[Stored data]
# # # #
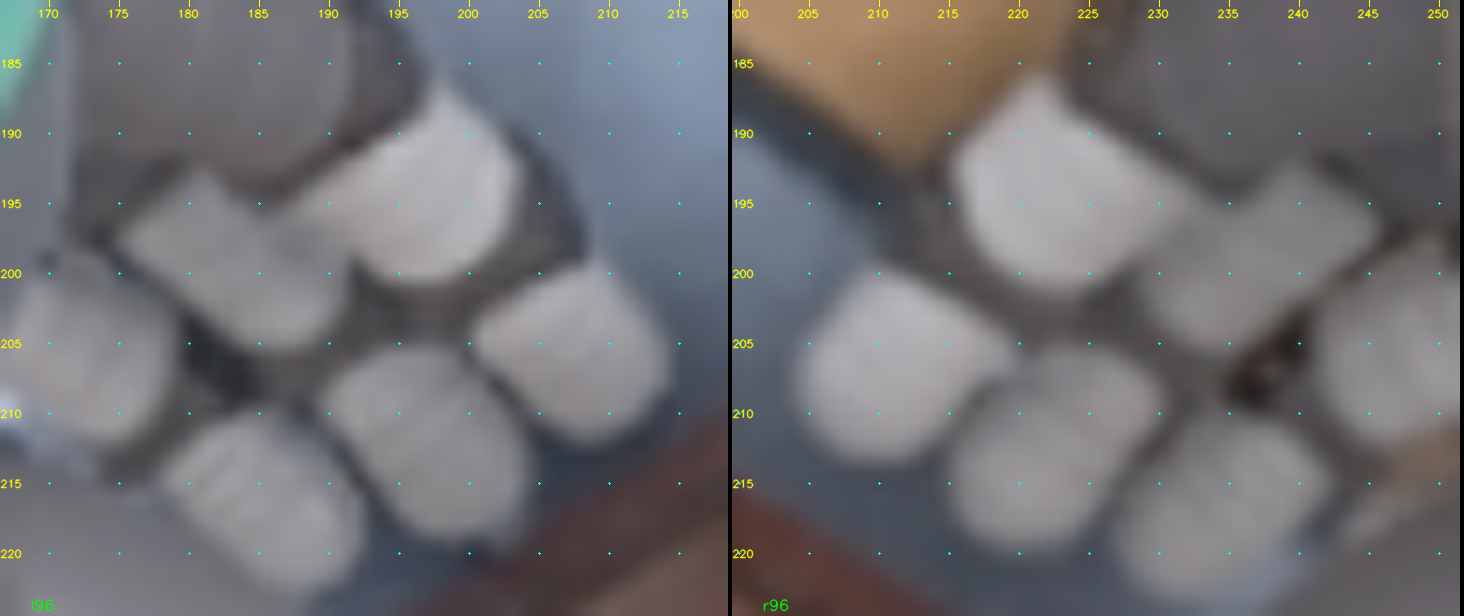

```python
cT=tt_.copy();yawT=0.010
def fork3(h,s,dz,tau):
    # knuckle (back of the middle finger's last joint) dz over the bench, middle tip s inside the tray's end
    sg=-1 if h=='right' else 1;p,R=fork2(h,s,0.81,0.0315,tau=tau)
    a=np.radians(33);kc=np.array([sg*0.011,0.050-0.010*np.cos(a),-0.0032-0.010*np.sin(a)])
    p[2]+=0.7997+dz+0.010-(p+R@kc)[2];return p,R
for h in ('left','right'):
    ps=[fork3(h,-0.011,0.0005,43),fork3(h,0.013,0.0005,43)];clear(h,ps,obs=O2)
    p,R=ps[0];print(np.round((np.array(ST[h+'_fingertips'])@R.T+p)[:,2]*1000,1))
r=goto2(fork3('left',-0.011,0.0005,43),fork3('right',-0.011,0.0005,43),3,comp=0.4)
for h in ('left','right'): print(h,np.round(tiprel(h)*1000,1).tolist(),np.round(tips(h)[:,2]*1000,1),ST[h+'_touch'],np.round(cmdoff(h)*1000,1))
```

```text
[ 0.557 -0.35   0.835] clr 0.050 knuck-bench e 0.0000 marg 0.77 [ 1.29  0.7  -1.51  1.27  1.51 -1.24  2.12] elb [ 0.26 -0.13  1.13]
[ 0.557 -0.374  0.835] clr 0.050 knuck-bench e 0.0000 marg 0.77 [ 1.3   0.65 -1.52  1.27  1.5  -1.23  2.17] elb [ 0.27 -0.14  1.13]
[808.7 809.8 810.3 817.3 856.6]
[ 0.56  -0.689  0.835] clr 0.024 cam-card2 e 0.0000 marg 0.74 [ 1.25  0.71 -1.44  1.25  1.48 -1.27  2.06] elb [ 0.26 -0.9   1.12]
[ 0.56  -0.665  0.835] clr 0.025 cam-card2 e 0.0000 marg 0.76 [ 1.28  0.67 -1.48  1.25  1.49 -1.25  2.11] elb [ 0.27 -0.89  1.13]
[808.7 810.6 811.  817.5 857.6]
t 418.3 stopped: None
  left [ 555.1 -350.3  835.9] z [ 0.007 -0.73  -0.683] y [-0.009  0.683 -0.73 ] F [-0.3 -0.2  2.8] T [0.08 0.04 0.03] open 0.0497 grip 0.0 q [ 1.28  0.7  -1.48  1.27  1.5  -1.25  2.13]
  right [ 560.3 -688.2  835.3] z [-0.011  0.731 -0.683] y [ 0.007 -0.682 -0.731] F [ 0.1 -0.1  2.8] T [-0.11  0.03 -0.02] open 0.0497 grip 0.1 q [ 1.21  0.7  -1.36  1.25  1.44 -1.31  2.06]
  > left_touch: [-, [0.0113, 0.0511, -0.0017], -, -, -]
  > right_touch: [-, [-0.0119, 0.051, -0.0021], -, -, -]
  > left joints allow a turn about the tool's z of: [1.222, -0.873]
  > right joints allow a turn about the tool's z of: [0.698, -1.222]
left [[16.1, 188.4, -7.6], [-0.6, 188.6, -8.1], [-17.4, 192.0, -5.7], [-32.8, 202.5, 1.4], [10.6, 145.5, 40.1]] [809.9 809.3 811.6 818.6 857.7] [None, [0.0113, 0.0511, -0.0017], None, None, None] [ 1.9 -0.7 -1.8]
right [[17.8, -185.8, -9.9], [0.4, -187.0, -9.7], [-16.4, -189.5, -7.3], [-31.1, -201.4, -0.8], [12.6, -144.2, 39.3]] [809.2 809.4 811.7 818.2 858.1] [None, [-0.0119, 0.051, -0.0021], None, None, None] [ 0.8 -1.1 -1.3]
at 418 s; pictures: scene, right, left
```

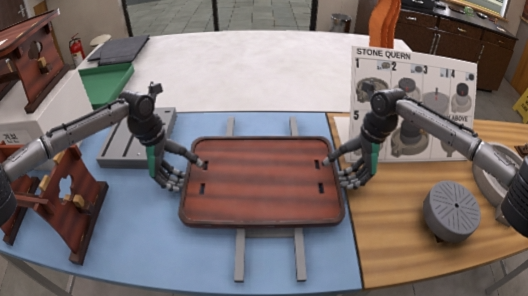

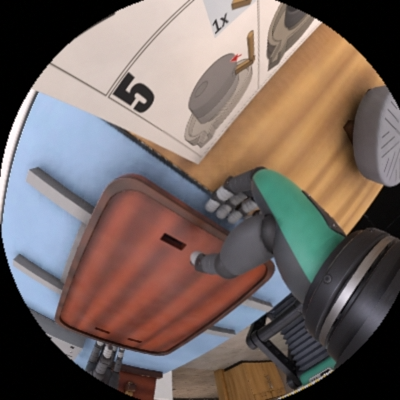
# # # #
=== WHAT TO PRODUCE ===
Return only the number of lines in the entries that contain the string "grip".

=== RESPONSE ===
2